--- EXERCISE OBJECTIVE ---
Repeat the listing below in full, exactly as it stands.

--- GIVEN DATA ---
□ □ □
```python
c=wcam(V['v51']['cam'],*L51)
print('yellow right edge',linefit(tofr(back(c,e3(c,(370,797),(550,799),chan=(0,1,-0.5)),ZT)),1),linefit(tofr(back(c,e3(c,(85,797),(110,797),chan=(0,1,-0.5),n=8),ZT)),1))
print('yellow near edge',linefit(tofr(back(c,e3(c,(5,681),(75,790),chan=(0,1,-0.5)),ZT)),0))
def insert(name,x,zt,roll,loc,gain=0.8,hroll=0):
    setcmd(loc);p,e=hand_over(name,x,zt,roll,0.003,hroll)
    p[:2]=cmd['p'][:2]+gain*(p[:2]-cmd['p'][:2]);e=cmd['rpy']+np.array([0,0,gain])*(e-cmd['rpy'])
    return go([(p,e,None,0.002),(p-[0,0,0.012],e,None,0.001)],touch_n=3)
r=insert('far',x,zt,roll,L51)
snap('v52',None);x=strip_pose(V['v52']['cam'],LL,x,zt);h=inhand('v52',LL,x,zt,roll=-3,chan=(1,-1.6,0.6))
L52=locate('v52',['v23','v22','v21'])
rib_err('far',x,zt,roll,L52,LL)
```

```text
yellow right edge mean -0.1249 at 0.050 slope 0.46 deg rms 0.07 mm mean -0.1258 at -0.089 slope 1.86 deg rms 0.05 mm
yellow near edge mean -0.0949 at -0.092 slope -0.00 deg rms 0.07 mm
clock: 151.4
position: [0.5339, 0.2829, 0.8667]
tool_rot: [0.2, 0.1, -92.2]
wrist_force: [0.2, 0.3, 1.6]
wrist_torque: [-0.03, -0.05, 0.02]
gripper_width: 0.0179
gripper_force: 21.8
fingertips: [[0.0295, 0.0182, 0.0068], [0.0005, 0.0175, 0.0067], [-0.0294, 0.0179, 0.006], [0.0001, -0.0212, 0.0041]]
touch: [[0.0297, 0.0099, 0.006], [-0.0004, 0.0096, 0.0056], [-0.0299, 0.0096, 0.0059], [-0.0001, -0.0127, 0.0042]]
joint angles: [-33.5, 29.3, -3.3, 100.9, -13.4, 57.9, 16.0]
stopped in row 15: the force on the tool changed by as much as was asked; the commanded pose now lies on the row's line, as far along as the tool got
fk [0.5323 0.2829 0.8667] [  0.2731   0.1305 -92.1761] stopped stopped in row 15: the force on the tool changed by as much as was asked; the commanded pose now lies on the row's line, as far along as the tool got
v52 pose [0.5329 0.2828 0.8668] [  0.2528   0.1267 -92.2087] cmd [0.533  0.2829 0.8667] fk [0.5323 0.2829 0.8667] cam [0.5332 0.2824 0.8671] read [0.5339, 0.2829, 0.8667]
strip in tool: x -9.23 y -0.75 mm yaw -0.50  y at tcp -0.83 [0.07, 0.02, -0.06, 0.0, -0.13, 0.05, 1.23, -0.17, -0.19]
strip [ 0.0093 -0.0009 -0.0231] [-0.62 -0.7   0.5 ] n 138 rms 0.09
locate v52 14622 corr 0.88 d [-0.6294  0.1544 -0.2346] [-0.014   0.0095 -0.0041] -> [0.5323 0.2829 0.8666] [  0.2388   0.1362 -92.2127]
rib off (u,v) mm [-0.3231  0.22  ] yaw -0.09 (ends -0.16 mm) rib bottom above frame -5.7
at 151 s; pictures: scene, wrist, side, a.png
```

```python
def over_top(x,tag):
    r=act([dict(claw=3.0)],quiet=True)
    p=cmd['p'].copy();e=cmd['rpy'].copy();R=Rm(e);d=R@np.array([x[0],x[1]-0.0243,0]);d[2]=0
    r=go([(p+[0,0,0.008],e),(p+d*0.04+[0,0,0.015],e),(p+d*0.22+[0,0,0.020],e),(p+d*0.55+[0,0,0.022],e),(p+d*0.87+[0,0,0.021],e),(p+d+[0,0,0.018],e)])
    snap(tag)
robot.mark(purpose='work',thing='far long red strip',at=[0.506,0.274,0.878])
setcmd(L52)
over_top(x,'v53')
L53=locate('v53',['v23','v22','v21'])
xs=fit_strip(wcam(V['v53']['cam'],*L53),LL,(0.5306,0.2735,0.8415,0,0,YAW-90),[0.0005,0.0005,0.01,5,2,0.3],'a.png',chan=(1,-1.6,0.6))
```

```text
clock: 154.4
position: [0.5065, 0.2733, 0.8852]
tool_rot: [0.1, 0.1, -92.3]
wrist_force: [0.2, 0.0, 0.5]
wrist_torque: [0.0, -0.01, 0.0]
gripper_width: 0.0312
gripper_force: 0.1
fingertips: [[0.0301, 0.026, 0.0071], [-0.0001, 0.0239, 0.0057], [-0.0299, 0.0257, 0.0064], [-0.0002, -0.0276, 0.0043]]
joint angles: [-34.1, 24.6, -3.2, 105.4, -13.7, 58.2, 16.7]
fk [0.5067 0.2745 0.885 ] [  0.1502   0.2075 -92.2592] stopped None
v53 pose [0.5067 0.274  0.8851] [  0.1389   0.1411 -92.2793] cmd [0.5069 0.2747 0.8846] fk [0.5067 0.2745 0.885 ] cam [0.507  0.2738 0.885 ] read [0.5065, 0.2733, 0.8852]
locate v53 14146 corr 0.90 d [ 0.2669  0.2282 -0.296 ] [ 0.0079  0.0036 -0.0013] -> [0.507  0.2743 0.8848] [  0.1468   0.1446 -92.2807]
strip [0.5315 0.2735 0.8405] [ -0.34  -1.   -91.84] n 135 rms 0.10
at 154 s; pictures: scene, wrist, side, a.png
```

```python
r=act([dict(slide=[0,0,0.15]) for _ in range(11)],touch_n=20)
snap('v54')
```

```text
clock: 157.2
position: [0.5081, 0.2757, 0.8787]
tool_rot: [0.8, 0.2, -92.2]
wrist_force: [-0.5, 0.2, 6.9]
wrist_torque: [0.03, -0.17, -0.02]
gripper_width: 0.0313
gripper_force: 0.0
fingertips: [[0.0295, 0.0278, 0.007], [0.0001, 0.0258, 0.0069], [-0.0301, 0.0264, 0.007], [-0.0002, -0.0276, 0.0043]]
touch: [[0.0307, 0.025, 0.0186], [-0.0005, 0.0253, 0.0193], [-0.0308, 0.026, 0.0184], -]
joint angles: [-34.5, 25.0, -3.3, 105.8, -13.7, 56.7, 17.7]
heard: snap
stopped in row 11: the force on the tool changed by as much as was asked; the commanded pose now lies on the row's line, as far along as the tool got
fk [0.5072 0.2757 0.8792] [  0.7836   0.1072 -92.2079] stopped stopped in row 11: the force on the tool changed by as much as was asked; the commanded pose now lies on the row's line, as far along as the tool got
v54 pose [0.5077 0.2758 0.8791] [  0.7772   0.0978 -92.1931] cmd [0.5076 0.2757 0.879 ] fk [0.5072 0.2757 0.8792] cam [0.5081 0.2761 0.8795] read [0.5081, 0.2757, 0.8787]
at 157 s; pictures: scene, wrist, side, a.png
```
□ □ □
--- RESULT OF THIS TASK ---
```python
c=wcam(V['v51']['cam'],*L51)
print('yellow right edge',linefit(tofr(back(c,e3(c,(370,797),(550,799),chan=(0,1,-0.5)),ZT)),1),linefit(tofr(back(c,e3(c,(85,797),(110,797),chan=(0,1,-0.5),n=8),ZT)),1))
print('yellow near edge',linefit(tofr(back(c,e3(c,(5,681),(75,790),chan=(0,1,-0.5)),ZT)),0))
def insert(name,x,zt,roll,loc,gain=0.8,hroll=0):
    setcmd(loc);p,e=hand_over(name,x,zt,roll,0.003,hroll)
    p[:2]=cmd['p'][:2]+gain*(p[:2]-cmd['p'][:2]);e=cmd['rpy']+np.array([0,0,gain])*(e-cmd['rpy'])
    return go([(p,e,None,0.002),(p-[0,0,0.012],e,None,0.001)],touch_n=3)
r=insert('far',x,zt,roll,L51)
snap('v52',None);x=strip_pose(V['v52']['cam'],LL,x,zt);h=inhand('v52',LL,x,zt,roll=-3,chan=(1,-1.6,0.6))
L52=locate('v52',['v23','v22','v21'])
rib_err('far',x,zt,roll,L52,LL)
```

```text
yellow right edge mean -0.1249 at 0.050 slope 0.46 deg rms 0.07 mm mean -0.1258 at -0.089 slope 1.86 deg rms 0.05 mm
yellow near edge mean -0.0949 at -0.092 slope -0.00 deg rms 0.07 mm
clock: 151.4
position: [0.5339, 0.2829, 0.8667]
tool_rot: [0.2, 0.1, -92.2]
wrist_force: [0.2, 0.3, 1.6]
wrist_torque: [-0.03, -0.05, 0.02]
gripper_width: 0.0179
gripper_force: 21.8
fingertips: [[0.0295, 0.0182, 0.0068], [0.0005, 0.0175, 0.0067], [-0.0294, 0.0179, 0.006], [0.0001, -0.0212, 0.0041]]
touch: [[0.0297, 0.0099, 0.006], [-0.0004, 0.0096, 0.0056], [-0.0299, 0.0096, 0.0059], [-0.0001, -0.0127, 0.0042]]
joint angles: [-33.5, 29.3, -3.3, 100.9, -13.4, 57.9, 16.0]
stopped in row 15: the force on the tool changed by as much as was asked; the commanded pose now lies on the row's line, as far along as the tool got
fk [0.5323 0.2829 0.8667] [  0.2731   0.1305 -92.1761] stopped stopped in row 15: the force on the tool changed by as much as was asked; the commanded pose now lies on the row's line, as far along as the tool got
v52 pose [0.5329 0.2828 0.8668] [  0.2528   0.1267 -92.2087] cmd [0.533  0.2829 0.8667] fk [0.5323 0.2829 0.8667] cam [0.5332 0.2824 0.8671] read [0.5339, 0.2829, 0.8667]
strip in tool: x -9.23 y -0.75 mm yaw -0.50  y at tcp -0.83 [0.07, 0.02, -0.06, 0.0, -0.13, 0.05, 1.23, -0.17, -0.19]
strip [ 0.0093 -0.0009 -0.0231] [-0.62 -0.7   0.5 ] n 138 rms 0.09
locate v52 14622 corr 0.88 d [-0.6294  0.1544 -0.2346] [-0.014   0.0095 -0.0041] -> [0.5323 0.2829 0.8666] [  0.2388   0.1362 -92.2127]
rib off (u,v) mm [-0.3231  0.22  ] yaw -0.09 (ends -0.16 mm) rib bottom above frame -5.7
at 151 s; pictures: scene, wrist, side, a.png
```

```python
def over_top(x,tag):
    r=act([dict(claw=3.0)],quiet=True)
    p=cmd['p'].copy();e=cmd['rpy'].copy();R=Rm(e);d=R@np.array([x[0],x[1]-0.0243,0]);d[2]=0
    r=go([(p+[0,0,0.008],e),(p+d*0.04+[0,0,0.015],e),(p+d*0.22+[0,0,0.020],e),(p+d*0.55+[0,0,0.022],e),(p+d*0.87+[0,0,0.021],e),(p+d+[0,0,0.018],e)])
    snap(tag)
robot.mark(purpose='work',thing='far long red strip',at=[0.506,0.274,0.878])
setcmd(L52)
over_top(x,'v53')
L53=locate('v53',['v23','v22','v21'])
xs=fit_strip(wcam(V['v53']['cam'],*L53),LL,(0.5306,0.2735,0.8415,0,0,YAW-90),[0.0005,0.0005,0.01,5,2,0.3],'a.png',chan=(1,-1.6,0.6))
```

```text
clock: 154.4
position: [0.5065, 0.2733, 0.8852]
tool_rot: [0.1, 0.1, -92.3]
wrist_force: [0.2, 0.0, 0.5]
wrist_torque: [0.0, -0.01, 0.0]
gripper_width: 0.0312
gripper_force: 0.1
fingertips: [[0.0301, 0.026, 0.0071], [-0.0001, 0.0239, 0.0057], [-0.0299, 0.0257, 0.0064], [-0.0002, -0.0276, 0.0043]]
joint angles: [-34.1, 24.6, -3.2, 105.4, -13.7, 58.2, 16.7]
fk [0.5067 0.2745 0.885 ] [  0.1502   0.2075 -92.2592] stopped None
v53 pose [0.5067 0.274  0.8851] [  0.1389   0.1411 -92.2793] cmd [0.5069 0.2747 0.8846] fk [0.5067 0.2745 0.885 ] cam [0.507  0.2738 0.885 ] read [0.5065, 0.2733, 0.8852]
locate v53 14146 corr 0.90 d [ 0.2669  0.2282 -0.296 ] [ 0.0079  0.0036 -0.0013] -> [0.507  0.2743 0.8848] [  0.1468   0.1446 -92.2807]
strip [0.5315 0.2735 0.8405] [ -0.34  -1.   -91.84] n 135 rms 0.10
at 154 s; pictures: scene, wrist, side, a.png
```

```python
r=act([dict(slide=[0,0,0.15]) for _ in range(11)],touch_n=20)
snap('v54')
```

```text
clock: 157.2
position: [0.5081, 0.2757, 0.8787]
tool_rot: [0.8, 0.2, -92.2]
wrist_force: [-0.5, 0.2, 6.9]
wrist_torque: [0.03, -0.17, -0.02]
gripper_width: 0.0313
gripper_force: 0.0
fingertips: [[0.0295, 0.0278, 0.007], [0.0001, 0.0258, 0.0069], [-0.0301, 0.0264, 0.007], [-0.0002, -0.0276, 0.0043]]
touch: [[0.0307, 0.025, 0.0186], [-0.0005, 0.0253, 0.0193], [-0.0308, 0.026, 0.0184], -]
joint angles: [-34.5, 25.0, -3.3, 105.8, -13.7, 56.7, 17.7]
heard: snap
stopped in row 11: the force on the tool changed by as much as was asked; the commanded pose now lies on the row's line, as far along as the tool got
fk [0.5072 0.2757 0.8792] [  0.7836   0.1072 -92.2079] stopped stopped in row 11: the force on the tool changed by as much as was asked; the commanded pose now lies on the row's line, as far along as the tool got
v54 pose [0.5077 0.2758 0.8791] [  0.7772   0.0978 -92.1931] cmd [0.5076 0.2757 0.879 ] fk [0.5072 0.2757 0.8792] cam [0.5081 0.2761 0.8795] read [0.5081, 0.2757, 0.8787]
at 157 s; pictures: scene, wrist, side, a.png
```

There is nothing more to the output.